MPH6163: Advanced Electromagnetism

The course is in two almost independent parts: Electrodynamics (Part 1) and Special Relativity (Part2)

Part 2 has already been taught by Prof. Gazeau. The syllabus is below.  Part I will be taught also. 

PART I: ELECTRODYNAMICS

Review of the Coulomb, Gauss’s laws and surface integral, Bio-Savart law, Ampere’s law and line integral, Faraday law. The Divergence Theorem. Conservation of charge and the equation of continuity. Stokes’ Theorem and the meaning of the curl. Simple examples of curl in cylindrical polar coordinates. The displacement current. A more comprehensive study of Lorentz force, Electrostatics, Magnetostatics and Faraday’s law. Maxwell’s equations (non-relativistic form). Conservation laws. Then solving Maxwell’s equations: Retarded solutions, Radiating Systems and Plane waves. This would include boundary problems in electrostatics; the green function; momentum of distributed charges. Electromagnetic waves and their propagation. Generation of electromagnetic waves, Hertz’ experience, qualitative and quantitative transport of electromagnetic waves. Electric and magnetic fields in matter: vector fields E, B, H, D, P and M. Retarded potential. Electrodynamics in relativistic notation. Lorentz transformation for electromagnetic field. Energy and momentum fields. The electromagnetic mass. The dynamics of relativistic particles and fields and the radiation of moving charges once more. Energy transport and the vector electromagnetic energy transport (Poynting Vector).
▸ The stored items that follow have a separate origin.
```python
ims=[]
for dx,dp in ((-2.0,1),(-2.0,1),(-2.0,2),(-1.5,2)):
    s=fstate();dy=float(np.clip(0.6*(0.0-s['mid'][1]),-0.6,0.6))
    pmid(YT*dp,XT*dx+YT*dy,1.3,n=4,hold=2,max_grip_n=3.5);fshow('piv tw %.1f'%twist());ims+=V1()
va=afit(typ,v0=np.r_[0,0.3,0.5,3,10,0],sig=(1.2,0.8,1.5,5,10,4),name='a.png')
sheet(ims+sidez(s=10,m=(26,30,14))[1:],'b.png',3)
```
PART II: SPECIAL RELATIVITY -- Taught already by Prof. GAZEAU

Given the transformation properties of Maxwell’s equations one introduces the concept of Lorentz transformations in general and shows that they preserve the Minkowski metric. Consequences of this are elaborated including: simultaneity of events, length contraction, time dilatation, composition of velocity, transformation of acceleration. These are corroborated by the experiments of Fizeau and Michelson-Morley.

Relativistic properties of particles including the differences between rest mass and relativistic mass are explained, transformations of energy and momentum are given, and relativistic equations of motion the relativistic expression of energy, particle with zero proper mass and conservation laws of energy and momentum are discussed.